Byth B C, Costa M T, Teshima I E, Wilson W G, Carter N P, Cox D W
Research Institute, Hospital for Sick Children, Toronto, Ontario, Canada.
J Med Genet. 1995 Jul;32(7):564-7. doi: 10.1136/jmg.32.7.564.
Two patients and one three generation family with interstitial deletions of distal chromosome band 14q31 are described. The deletions were initially identified by chromosome analysis; we have used highly informative simple sequence repeat polymorphisms to define the deletions at the molecular level. This analysis also establishes the parental origin of the deleted chromosome. One of the patients was initially described as having a terminal deletion of chromosome 14 from 14q31 to 14qter; we show here that this child has instead an interstitial deletion of band 14q31. The smallest deletion involves a single anonymous DNA marker and is associated with an almost normal phenotype. The two patients with larger deletions have phenotypes similar to those seen in previously described cases of interstitial deletions of chromosome 14, including minor dysmorphic features and developmental delay. Delineation of these deletions allows the ordering of markers within the 14q31 region, in which the gene for the degenerative neurological disorder Machado-Joseph disease is localised.

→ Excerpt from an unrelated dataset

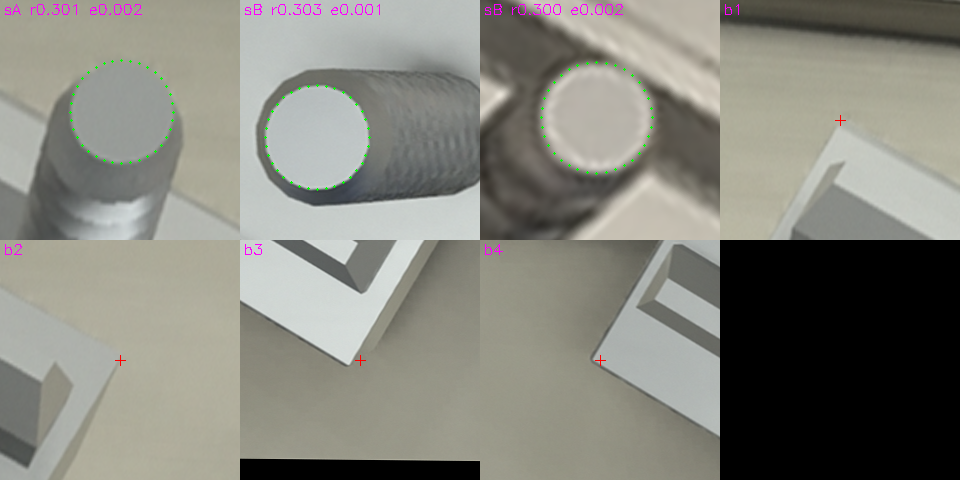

本文描述了两例患者以及一个三代家族,他们均存在远端染色体带14q31的间质性缺失。这些缺失最初是通过染色体分析确定的;我们利用信息丰富的简单序列重复多态性在分子水平上定义了这些缺失。该分析还确定了缺失染色体的亲本来源。其中一名患者最初被描述为染色体14从14q31到14qter的末端缺失;我们在此表明,这个孩子实际上是14q31带的间质性缺失。最小的缺失涉及一个单一的匿名DNA标记,并且与几乎正常的表型相关。另外两名有较大缺失的患者的表型与先前描述的染色体14间质性缺失病例中所见的表型相似,包括轻微的畸形特征和发育迟缓。对这些缺失的描绘使得能够对14q31区域内的标记进行排序,退行性神经疾病马查多 - 约瑟夫病的基因就定位在该区域。